McNally Jackson Bookstore is now printing books.
I am quite literally at this moment having a tea in front of what looks like what would result if Bane from Batman were actually a villainous xerox machine, and he's just bulked up to three times his muscle mass in blocky gray plastic and monitor screens on swivel arms.
There's a dude sitting on the floor opposite, fiddling with a screwdriver and occasionally hopping up to check one of the monitors. Boxes of recycled blank printing paper line the wall under the magazine racks. So clearly this is a brand new thing.
And it is, as I'm sure you're aware, super-exciting. This is it, the future is here! Print-On-Demand publishing is sitting right in front of me. It has a little sign hanging above it what says [For custom publishing, make an appointment with our editor.]

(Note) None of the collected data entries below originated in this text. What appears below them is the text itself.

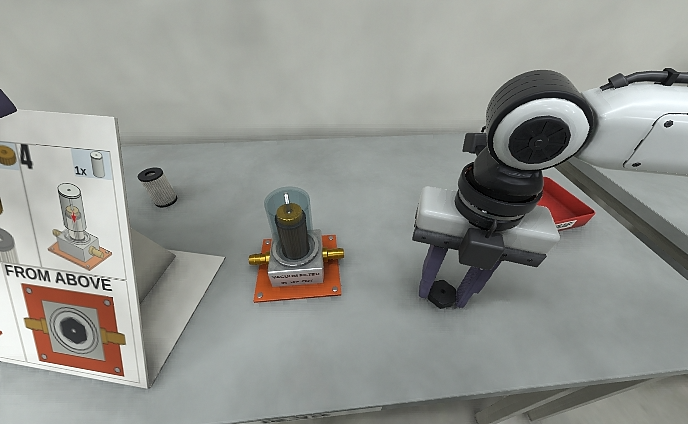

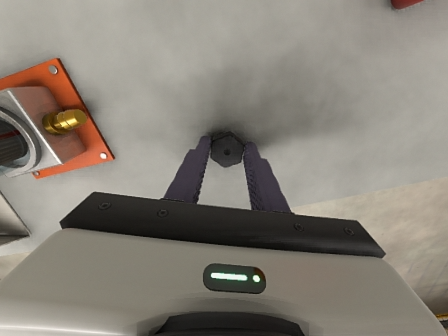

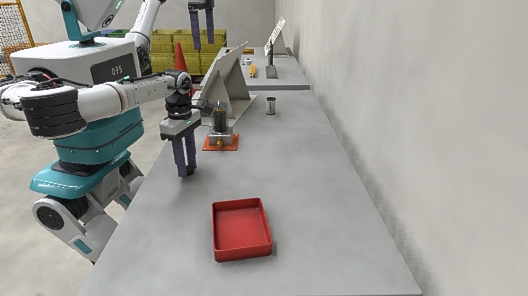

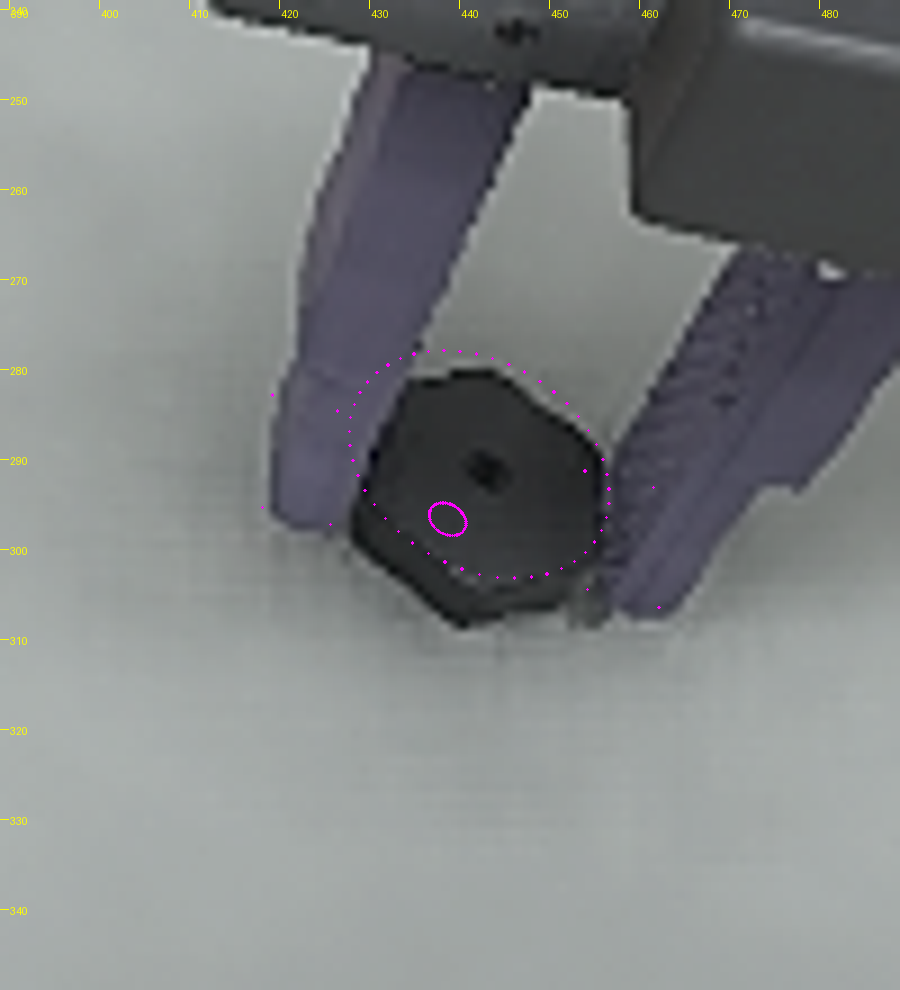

I can see the fantastic future, and it's right here now. As these clunky beasts get faster, cheaper, and easier to run, they get installed in bookstores the world over. Books in the public domain are now only as expensive as the paper they're printed on and the ink they use.
Too,
newsboyhat painted a corporate picture for this: a publishing world in which the companies sell the electronic file of a book like it's a song on iTunes. The bookstore sells a copy, pays the publisher, and prints the book all at once.
Less waste, more choice. Indie empowerment.
Feels good, you guys. Feels right.
Now if the tech guy can just get it up and running.